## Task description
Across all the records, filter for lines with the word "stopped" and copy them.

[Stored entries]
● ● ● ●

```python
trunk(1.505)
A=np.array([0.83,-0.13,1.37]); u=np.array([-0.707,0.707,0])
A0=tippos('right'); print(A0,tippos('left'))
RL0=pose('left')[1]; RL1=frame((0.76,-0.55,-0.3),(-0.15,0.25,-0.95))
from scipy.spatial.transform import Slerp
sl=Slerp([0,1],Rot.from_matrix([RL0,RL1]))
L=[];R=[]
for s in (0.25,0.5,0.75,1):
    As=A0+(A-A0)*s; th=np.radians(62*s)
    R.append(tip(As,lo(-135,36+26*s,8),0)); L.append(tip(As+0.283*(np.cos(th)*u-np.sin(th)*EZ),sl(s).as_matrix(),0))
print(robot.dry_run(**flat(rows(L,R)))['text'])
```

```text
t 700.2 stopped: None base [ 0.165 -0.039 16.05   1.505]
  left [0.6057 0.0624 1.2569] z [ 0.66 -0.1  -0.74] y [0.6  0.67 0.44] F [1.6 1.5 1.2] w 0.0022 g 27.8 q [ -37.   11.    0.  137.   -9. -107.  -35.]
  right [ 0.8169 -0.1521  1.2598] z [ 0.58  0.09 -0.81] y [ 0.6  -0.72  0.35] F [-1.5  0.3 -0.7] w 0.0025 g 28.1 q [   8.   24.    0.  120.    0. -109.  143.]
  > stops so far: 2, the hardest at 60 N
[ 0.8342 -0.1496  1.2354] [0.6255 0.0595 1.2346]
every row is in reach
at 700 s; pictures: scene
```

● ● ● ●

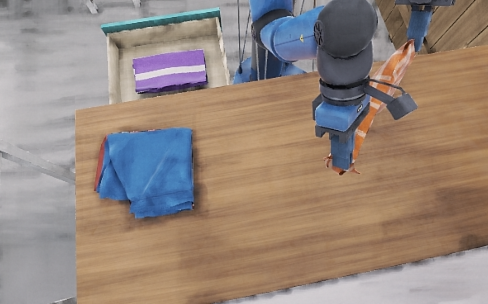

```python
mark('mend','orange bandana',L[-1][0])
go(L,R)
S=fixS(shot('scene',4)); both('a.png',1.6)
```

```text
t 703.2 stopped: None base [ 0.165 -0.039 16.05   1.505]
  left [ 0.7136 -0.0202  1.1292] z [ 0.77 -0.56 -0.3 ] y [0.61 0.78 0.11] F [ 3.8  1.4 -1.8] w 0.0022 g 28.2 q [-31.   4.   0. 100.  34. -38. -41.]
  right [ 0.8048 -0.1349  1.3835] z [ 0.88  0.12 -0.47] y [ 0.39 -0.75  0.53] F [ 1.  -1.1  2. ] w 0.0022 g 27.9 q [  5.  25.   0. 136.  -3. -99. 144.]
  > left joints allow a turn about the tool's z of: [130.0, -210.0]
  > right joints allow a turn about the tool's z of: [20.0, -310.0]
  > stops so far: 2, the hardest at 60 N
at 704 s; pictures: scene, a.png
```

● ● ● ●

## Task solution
t 700.2 stopped: None base [ 0.165 -0.039 16.05   1.505]
t 703.2 stopped: None base [ 0.165 -0.039 16.05   1.505]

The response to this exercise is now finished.